Bisa juga dengan melakukan konfirmasi ke berbagai tempat atau beberapa orang yang kompeten serta paham konteksnya dan biasakan untuk saring sebelum sharing. Yang juga harus diingat juga adalah jangan mudah percaya dengan gambar atau video yang muncul di internet.

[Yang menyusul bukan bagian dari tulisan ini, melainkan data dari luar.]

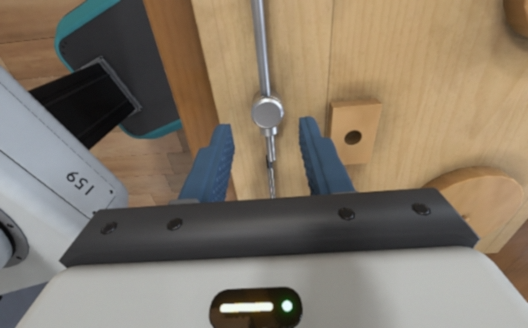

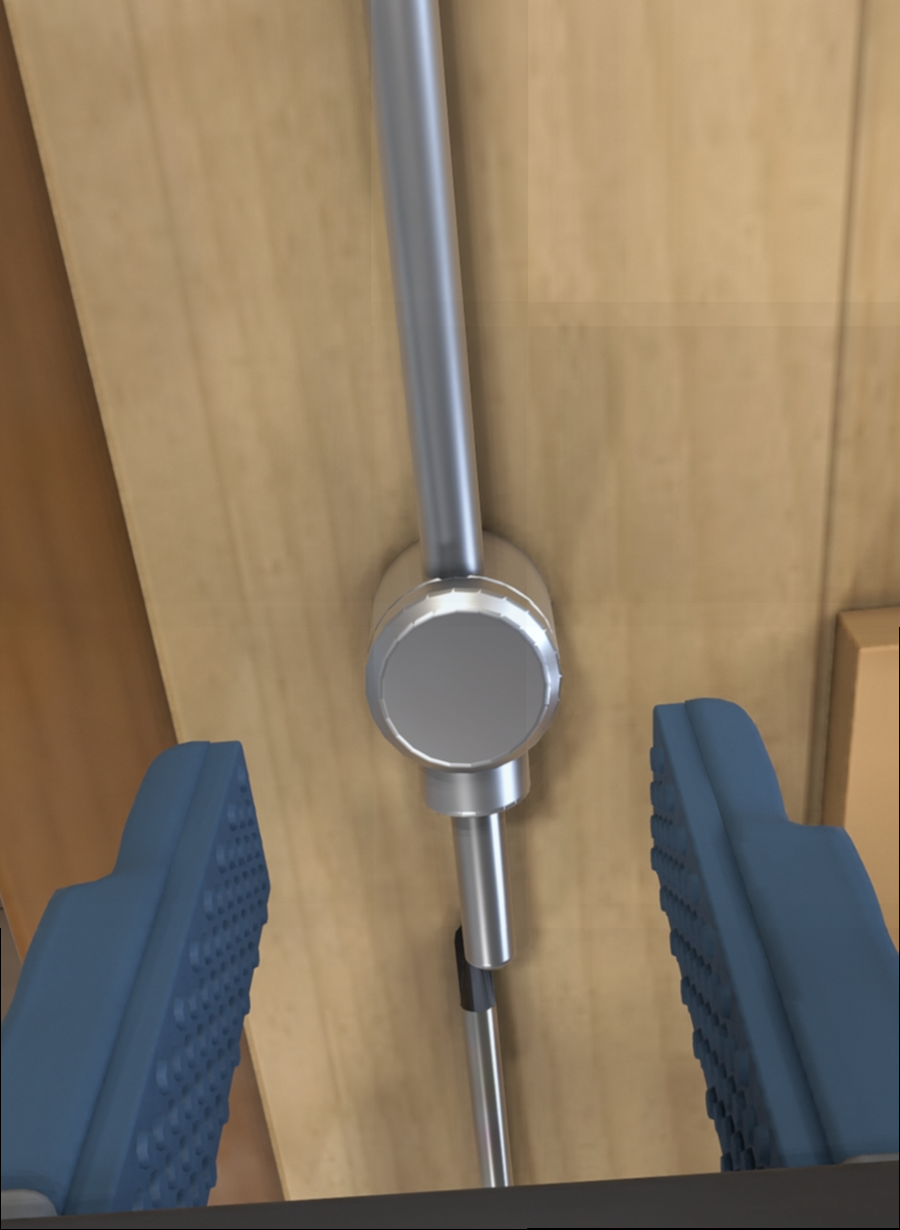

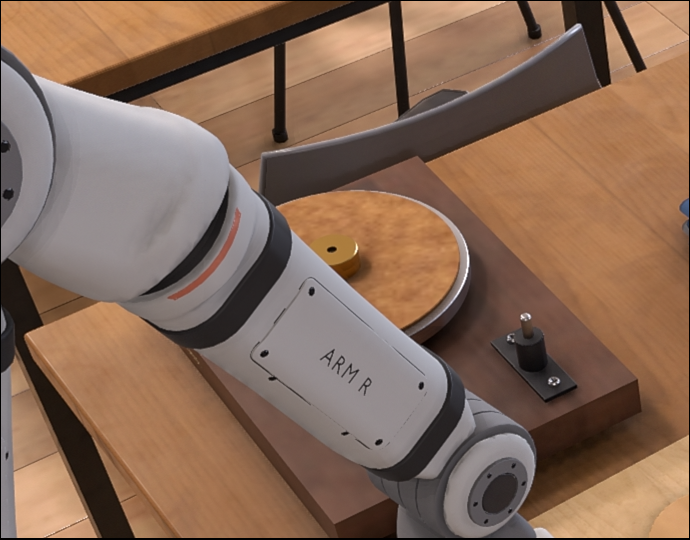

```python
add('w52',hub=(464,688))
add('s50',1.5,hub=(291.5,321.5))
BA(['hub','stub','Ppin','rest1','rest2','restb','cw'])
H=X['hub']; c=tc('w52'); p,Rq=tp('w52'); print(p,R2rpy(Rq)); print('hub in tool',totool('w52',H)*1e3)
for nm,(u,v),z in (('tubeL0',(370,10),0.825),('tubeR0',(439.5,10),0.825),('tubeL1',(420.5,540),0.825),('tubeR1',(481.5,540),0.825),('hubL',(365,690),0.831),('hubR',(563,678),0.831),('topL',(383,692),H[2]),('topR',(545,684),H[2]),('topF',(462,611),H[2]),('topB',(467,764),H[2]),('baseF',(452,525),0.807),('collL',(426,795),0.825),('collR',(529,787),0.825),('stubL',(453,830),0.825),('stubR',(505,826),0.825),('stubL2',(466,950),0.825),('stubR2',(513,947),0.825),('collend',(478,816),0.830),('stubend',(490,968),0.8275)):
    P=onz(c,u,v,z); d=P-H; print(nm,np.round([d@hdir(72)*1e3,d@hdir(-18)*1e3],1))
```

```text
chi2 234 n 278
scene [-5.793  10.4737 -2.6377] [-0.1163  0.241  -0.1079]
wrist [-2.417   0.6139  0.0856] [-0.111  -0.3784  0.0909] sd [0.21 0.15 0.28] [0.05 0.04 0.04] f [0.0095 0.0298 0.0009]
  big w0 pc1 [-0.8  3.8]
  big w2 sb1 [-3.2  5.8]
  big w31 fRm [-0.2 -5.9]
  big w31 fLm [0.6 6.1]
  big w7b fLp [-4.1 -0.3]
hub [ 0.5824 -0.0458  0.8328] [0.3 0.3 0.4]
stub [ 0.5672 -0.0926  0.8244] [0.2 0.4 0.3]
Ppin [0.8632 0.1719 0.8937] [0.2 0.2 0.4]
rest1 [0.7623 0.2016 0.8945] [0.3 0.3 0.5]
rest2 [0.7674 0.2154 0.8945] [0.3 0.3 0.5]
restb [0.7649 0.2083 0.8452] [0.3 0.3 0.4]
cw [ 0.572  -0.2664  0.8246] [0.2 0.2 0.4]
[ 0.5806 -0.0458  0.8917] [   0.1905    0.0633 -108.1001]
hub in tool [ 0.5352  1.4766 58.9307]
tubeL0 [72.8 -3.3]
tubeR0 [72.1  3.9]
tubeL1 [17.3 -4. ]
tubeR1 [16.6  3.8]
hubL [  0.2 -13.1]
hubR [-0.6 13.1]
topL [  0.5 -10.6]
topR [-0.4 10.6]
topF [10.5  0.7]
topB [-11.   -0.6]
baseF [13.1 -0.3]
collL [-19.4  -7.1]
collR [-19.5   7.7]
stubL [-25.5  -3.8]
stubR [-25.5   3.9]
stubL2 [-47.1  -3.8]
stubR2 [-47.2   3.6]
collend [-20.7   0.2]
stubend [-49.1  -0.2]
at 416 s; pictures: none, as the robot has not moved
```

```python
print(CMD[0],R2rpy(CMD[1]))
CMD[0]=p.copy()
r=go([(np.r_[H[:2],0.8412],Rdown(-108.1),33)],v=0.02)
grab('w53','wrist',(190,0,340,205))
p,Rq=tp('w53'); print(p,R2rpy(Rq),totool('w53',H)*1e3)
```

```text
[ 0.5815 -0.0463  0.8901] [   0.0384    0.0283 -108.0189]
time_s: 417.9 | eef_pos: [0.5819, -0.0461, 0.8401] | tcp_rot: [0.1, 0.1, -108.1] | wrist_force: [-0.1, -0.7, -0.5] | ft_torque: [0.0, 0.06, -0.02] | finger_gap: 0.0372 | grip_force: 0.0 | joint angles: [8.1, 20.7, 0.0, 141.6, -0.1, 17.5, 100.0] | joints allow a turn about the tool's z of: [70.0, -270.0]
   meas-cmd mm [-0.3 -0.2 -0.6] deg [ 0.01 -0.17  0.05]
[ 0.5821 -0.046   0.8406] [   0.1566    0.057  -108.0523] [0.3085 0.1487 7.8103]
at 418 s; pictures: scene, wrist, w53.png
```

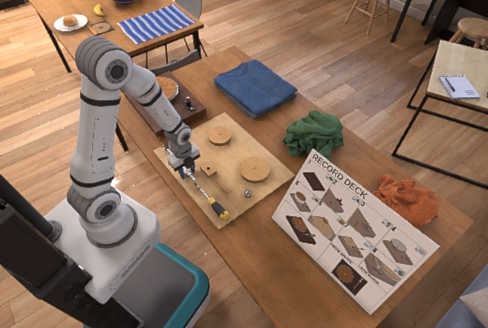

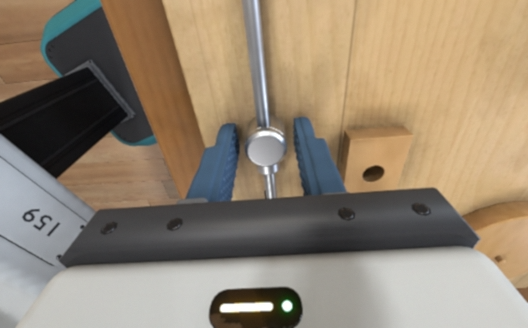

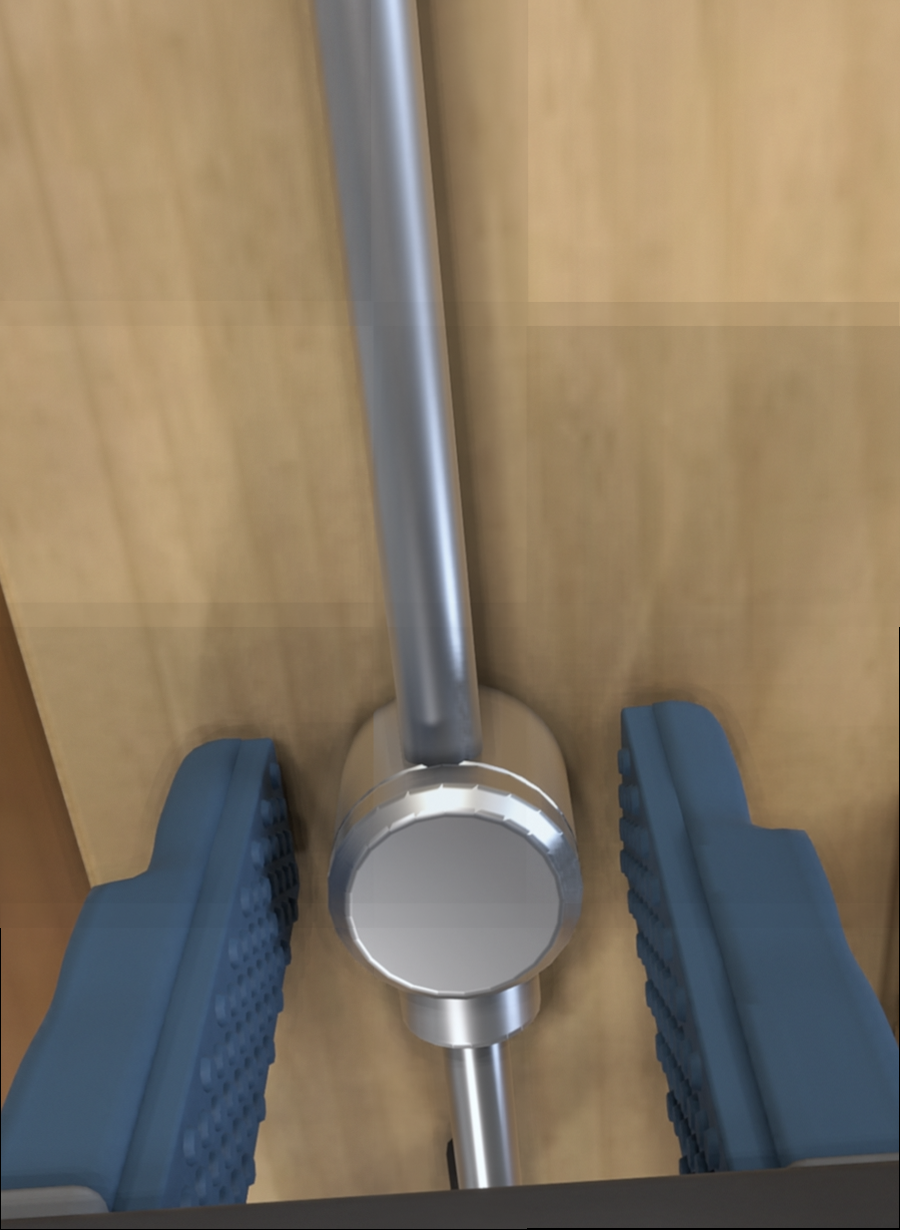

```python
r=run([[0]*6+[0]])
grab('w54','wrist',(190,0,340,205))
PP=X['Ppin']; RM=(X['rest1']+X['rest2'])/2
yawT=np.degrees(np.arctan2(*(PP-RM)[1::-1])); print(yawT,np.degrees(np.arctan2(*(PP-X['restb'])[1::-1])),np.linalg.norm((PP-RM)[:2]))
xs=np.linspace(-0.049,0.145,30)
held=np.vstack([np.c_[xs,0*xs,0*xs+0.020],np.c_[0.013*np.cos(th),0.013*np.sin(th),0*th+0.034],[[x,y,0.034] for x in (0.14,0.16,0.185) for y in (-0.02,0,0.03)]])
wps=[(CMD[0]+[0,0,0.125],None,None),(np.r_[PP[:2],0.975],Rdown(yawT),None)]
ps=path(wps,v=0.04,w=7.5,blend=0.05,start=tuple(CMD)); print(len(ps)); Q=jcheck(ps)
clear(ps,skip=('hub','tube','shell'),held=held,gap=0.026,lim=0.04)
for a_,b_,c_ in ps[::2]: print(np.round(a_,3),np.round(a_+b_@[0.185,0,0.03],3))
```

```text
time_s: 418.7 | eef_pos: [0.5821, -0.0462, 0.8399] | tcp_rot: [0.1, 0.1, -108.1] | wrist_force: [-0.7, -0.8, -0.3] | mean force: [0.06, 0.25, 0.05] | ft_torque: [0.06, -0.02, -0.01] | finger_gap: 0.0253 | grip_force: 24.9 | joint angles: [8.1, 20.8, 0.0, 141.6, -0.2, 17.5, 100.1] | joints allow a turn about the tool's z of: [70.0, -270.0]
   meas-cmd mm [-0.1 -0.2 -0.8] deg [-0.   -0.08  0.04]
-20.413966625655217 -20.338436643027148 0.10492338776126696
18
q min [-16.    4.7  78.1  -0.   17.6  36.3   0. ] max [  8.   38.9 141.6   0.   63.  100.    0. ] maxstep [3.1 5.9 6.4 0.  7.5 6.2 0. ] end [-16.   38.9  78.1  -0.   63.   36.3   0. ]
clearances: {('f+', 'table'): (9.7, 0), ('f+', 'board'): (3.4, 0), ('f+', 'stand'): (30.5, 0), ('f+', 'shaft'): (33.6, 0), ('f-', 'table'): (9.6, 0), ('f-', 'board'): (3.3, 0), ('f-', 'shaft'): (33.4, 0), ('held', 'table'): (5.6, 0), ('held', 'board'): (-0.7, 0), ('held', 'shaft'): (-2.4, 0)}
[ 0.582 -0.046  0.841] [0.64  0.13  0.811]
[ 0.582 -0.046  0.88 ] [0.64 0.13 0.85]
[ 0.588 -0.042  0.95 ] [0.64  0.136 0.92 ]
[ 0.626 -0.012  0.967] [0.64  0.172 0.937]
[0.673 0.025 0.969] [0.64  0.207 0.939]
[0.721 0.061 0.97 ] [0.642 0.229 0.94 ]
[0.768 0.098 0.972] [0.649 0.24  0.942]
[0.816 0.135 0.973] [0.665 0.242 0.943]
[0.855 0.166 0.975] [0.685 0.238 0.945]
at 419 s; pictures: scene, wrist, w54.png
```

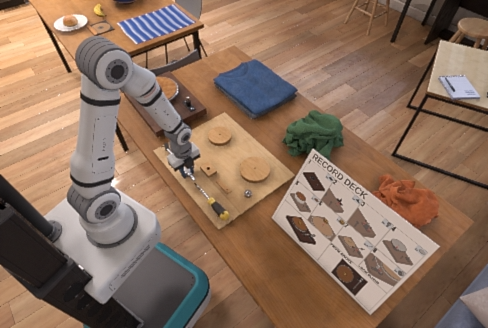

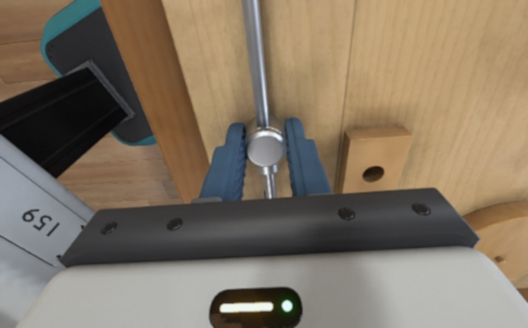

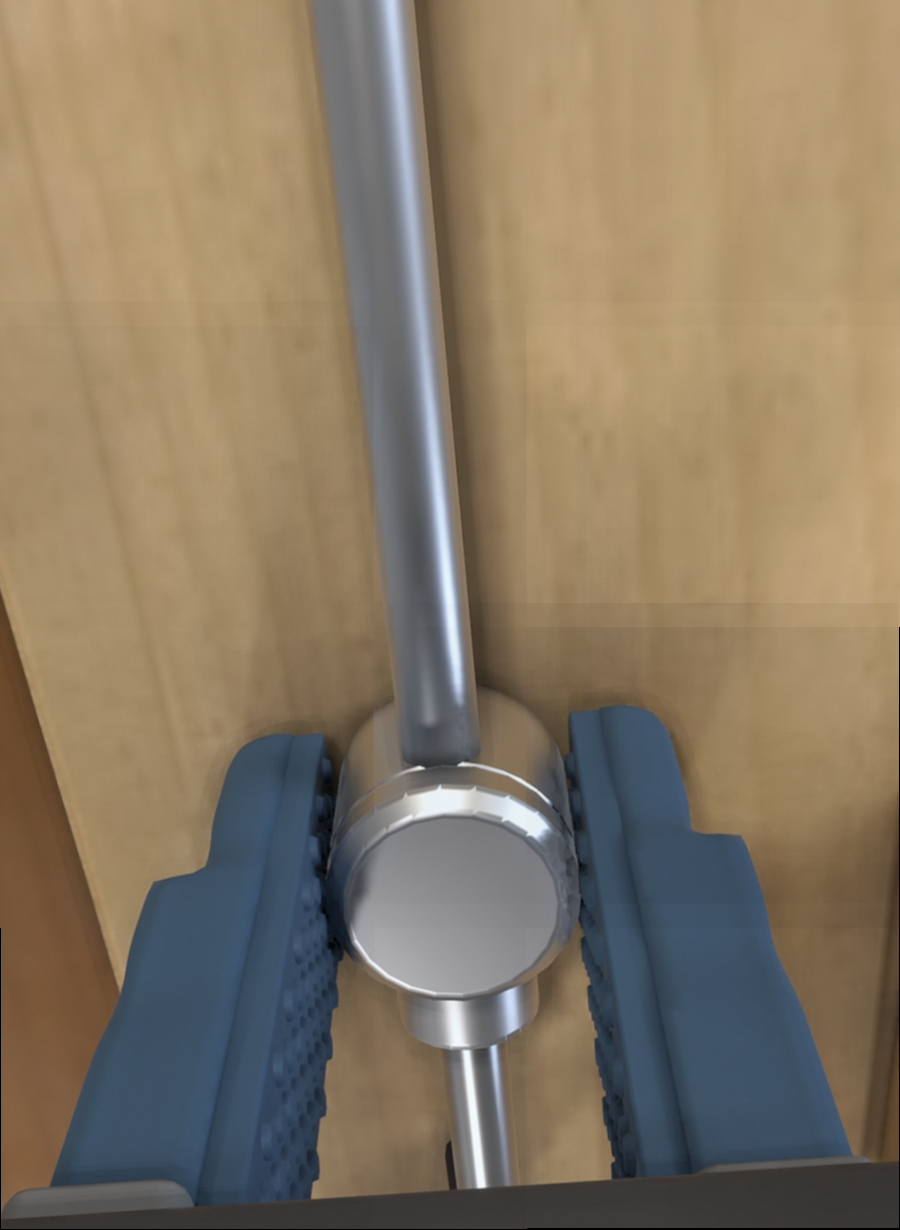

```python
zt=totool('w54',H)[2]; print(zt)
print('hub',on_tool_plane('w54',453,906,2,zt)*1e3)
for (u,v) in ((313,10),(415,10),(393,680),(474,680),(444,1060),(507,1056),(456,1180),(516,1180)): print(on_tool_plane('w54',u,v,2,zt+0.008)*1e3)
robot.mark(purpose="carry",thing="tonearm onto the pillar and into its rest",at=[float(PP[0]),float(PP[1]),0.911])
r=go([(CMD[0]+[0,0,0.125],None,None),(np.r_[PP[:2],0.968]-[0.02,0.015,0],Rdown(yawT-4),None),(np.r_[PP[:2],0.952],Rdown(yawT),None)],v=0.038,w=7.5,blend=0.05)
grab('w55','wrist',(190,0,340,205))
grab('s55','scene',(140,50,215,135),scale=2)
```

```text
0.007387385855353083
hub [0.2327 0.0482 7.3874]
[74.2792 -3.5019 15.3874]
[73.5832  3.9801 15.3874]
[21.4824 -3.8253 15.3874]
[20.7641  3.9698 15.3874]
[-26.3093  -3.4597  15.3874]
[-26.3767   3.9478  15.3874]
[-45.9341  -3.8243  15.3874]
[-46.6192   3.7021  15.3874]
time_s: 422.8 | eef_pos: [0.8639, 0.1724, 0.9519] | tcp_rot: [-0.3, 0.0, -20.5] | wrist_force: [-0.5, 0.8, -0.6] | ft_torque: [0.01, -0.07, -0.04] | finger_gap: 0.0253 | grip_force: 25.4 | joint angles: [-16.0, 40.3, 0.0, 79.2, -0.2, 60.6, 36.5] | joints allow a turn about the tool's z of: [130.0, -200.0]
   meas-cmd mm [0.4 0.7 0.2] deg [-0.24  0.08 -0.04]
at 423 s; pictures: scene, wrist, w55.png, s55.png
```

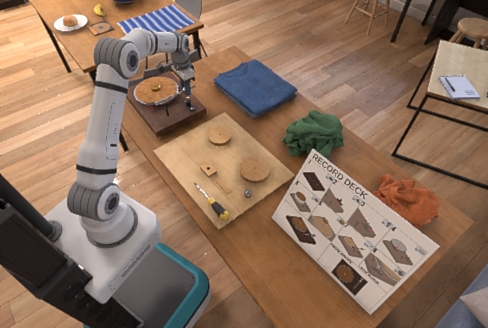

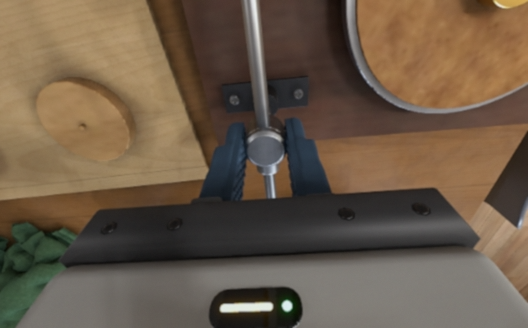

“Perhatikan elemen berita (pemberitahuan mengandung unsur-unsur jurnalistik 5W 1H). Cek di internet dengan media cetak lain (sumber media-media mainstream atau media yang terverifikasi oleh dewan pers. Verifikasi data berita juga penting dan yang terakhir adalah sering-seringlah membaca,” katanya.
Webinar Literasi Digital untuk wilayah Kabupaten Belu, Nusa Tenggara Timur merupakan bagian dari sosialisasi Gerakan Nasional Literasi Digital 2021 yang diselenggarakan oleh Kementerian Komunikasi dan Informatika bekerja sama dengan Siberkreasi. Di webinar kali ini hadir pula nara sumber lainnya yaitu Fadly Arihsan, Sr Security Enginerr MAXPLUS, Driana Rini, Blogger dan Marzika Juwita sebagai Key Opinion Leader.
Kegiatan ini merupakan bagian dari program Literasi Digital di 34 provinsi dan 514 kabupaten dengan 4 pilar utama. Di antaranya Budaya Bermedia Digital (Digital Culture), Aman Bermedia (Digital Safety), Etis Bermedia Digital (Digital Ethics), dan Cakap Bermedia Digital (Digital Skills) untuk membuat masyarakat Indonesia semakin cakap digital.